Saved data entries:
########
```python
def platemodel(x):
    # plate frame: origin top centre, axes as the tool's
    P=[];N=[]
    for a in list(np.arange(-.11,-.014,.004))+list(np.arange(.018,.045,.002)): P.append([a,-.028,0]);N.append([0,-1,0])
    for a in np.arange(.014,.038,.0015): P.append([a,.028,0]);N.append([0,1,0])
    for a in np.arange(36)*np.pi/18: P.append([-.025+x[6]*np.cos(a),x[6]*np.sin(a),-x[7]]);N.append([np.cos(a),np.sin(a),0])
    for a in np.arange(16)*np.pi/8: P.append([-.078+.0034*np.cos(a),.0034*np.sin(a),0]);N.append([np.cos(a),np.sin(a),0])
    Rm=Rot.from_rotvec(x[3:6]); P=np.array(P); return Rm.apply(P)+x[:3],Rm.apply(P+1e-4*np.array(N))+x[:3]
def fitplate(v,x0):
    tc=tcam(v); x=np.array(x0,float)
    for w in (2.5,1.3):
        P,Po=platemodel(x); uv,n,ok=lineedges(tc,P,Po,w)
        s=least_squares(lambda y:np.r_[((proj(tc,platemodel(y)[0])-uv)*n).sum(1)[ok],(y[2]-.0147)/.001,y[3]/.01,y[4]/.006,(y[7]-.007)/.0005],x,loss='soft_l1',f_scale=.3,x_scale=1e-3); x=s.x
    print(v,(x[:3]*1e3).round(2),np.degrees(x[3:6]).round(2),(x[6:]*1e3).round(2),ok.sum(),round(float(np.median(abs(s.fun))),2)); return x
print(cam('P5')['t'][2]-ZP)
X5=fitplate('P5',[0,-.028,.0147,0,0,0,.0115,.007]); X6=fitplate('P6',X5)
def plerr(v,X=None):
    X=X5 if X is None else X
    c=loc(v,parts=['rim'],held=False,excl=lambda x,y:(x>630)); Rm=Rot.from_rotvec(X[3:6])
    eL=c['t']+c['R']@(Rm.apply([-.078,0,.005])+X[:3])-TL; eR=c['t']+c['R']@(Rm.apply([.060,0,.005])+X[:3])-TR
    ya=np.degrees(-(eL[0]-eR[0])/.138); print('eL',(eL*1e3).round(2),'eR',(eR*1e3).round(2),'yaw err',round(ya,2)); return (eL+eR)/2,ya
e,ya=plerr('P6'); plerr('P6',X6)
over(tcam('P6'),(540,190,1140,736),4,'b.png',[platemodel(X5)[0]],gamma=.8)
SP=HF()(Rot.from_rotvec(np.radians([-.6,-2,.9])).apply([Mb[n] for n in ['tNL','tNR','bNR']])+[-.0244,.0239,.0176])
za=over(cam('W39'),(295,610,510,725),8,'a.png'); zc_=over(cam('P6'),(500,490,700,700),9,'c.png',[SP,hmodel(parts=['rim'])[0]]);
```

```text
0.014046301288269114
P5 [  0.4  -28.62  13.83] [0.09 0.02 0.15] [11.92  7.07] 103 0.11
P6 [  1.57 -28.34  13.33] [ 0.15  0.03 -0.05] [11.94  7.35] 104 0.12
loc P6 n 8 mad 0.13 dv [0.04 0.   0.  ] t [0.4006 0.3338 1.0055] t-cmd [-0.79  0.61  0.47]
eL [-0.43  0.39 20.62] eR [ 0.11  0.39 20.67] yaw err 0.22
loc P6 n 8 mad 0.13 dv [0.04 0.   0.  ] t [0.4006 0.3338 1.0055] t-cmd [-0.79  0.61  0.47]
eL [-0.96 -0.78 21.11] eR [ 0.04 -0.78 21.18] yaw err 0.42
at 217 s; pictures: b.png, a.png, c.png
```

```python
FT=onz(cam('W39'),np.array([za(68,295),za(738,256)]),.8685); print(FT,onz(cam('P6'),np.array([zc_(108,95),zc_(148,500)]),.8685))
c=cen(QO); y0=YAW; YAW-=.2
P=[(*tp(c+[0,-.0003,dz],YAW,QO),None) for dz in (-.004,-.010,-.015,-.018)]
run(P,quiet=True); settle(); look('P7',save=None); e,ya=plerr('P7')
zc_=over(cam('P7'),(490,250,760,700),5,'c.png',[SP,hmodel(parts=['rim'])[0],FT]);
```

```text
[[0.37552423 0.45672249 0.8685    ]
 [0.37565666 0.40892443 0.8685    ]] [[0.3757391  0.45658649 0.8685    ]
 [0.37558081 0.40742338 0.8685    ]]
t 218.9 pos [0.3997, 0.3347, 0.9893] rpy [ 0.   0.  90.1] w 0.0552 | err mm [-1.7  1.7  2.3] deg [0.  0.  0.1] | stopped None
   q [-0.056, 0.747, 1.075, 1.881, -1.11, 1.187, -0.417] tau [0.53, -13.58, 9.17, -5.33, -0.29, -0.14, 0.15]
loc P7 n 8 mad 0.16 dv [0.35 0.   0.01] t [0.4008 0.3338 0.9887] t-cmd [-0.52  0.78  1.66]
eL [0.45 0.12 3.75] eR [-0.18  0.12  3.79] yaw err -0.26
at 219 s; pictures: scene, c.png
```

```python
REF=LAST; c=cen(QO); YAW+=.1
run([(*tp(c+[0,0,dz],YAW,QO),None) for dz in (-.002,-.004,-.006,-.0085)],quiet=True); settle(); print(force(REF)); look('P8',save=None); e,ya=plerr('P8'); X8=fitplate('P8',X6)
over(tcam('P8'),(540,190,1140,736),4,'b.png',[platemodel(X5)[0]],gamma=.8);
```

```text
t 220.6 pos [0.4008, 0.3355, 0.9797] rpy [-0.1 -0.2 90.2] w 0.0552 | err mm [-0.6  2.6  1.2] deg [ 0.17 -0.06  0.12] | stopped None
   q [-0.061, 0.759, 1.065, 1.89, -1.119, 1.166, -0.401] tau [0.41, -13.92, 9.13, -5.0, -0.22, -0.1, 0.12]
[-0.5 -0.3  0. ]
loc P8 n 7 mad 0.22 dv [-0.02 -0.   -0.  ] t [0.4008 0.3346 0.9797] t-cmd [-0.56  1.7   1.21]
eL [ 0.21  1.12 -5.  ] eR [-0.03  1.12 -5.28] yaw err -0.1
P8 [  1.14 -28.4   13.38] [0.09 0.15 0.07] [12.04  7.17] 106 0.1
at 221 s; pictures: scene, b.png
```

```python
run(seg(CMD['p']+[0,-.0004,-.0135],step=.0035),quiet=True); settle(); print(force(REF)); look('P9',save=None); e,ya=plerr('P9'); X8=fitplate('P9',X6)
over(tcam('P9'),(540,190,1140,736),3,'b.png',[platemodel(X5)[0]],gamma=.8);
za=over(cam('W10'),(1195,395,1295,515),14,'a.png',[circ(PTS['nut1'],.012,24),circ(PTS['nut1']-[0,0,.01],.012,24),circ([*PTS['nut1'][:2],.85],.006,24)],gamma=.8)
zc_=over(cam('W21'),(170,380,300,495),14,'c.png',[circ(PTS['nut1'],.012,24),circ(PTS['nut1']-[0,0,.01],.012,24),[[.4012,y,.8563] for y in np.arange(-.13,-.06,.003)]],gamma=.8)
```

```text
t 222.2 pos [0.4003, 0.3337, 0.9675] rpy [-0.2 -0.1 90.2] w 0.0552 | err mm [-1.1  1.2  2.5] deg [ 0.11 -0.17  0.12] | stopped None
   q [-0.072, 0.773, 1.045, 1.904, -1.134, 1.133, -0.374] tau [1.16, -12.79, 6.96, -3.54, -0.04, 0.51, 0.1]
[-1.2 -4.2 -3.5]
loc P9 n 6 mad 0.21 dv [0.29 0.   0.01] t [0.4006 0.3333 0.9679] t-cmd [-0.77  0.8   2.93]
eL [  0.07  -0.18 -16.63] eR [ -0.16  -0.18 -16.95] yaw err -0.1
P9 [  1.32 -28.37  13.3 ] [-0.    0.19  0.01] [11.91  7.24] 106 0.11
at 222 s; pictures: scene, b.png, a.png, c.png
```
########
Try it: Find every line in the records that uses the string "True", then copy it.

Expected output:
run(P,quiet=True); settle(); look('P7',save=None); e,ya=plerr('P7')
run([(*tp(c+[0,0,dz],YAW,QO),None) for dz in (-.002,-.004,-.006,-.0085)],quiet=True); settle(); print(force(REF)); look('P8',save=None); e,ya=plerr('P8'); X8=fitplate('P8',X6)
run(seg(CMD['p']+[0,-.0004,-.0135],step=.0035),quiet=True); settle(); print(force(REF)); look('P9',save=None); e,ya=plerr('P9'); X8=fitplate('P9',X6)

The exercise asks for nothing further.